January is slow beginnings, browsing through Pinterest in search of mirrors, and portals, and other things that connive with my desires. January is for listening to Tropic Morning News by The National, seeing my close friends leave university, and falling in love again with the ones near me. I sacrifice sleep for school and my screentime decreases dramatically. I eat a lot of fruits. January is also the month of having too many needs and not enough money; the month of strategic choices. In January, I teach people how to do things — branding and content marketing, and how to start. I also write. I write like a fever.
February feels like a rush of water. Crystal clear — taking me out from under. I am pushed into my washing machine reality of things (again) and watch the weeks melt into themselves. Life is hard in February. I watch the walls of the apartment I live in break down — no light, no water, and I’m forced to depend on the human collective. I teach more in February, each week a different classroom. My hands surprise themselves in their capacity to yield and to let go. In February, I fall in love with a knife. My newsletter, 20 Something, gets 5000 subscribers. At work, I get a raise. Exam anxiety curls itself around me like a snake.

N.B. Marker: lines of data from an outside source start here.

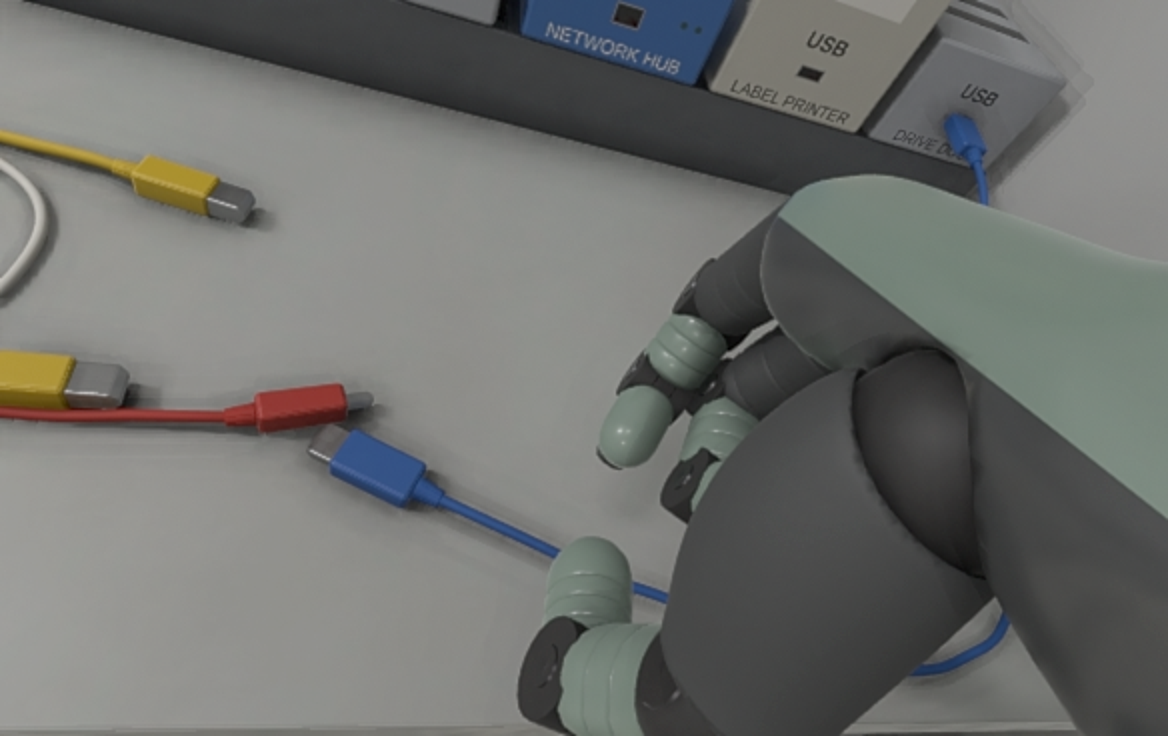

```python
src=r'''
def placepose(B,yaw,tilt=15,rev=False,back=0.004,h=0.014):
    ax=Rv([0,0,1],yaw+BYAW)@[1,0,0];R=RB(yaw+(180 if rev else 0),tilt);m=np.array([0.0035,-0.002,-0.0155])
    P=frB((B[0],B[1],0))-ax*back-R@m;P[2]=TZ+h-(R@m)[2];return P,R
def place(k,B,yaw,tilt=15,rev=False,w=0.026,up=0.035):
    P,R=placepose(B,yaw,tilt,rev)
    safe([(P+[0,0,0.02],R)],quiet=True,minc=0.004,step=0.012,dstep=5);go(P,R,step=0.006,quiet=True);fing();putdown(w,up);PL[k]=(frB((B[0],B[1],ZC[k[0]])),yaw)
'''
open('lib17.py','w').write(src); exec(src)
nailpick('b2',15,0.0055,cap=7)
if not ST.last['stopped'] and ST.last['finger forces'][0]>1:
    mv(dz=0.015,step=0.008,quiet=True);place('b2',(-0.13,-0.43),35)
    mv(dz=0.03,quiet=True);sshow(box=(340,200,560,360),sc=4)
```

March is both desert and forest rain. It is long hours spent memorizing cases, and sections, and the opinions of jurists and philosophers; then overnight readings soaked in energy drinks that engage in tiresome arguments with my desire for sleep. March is long walks under the hot sun, starved desires, an exercise in prudence. It is severing ties, and a hundred hours spent questioning why life enjoys taking such sharp bends, like a reckless adolescent behind wheels. Then sometime after the middle of the month, the rain falls and the month slows into a song and I’m holding A Secret History by Donna Tartt in my hands, and watching movies, and spending time with the people that make me happiest. March acquires a new taste, a feast for the eyes and the mouth. So many things flood my senses in March, I nearly forget myself.
April is held with anticipation, like the first grandchild of her family. I set out time to do things that give me great happiness and joy: painting, watching my friend DJ, attending church with friends, practicing early morning pilates, and drinking Tiger beer with Sprite. April is also an overwhelming month, and so the days fly by like the pages of a book with a broken stem. I only remember to pause on my birthday — and what a beautiful day it is! Dancing salsa on the patio, eating tiramisu and pasta in the company of people who give my life colour. April yields a reconciliation with certain details of my life that induce worry. In April, I learn the importance of inhale and exhale. I also learn a great deal about love, and its cleansing properties — I am carried on the backs of people who love me and truly want the best for me.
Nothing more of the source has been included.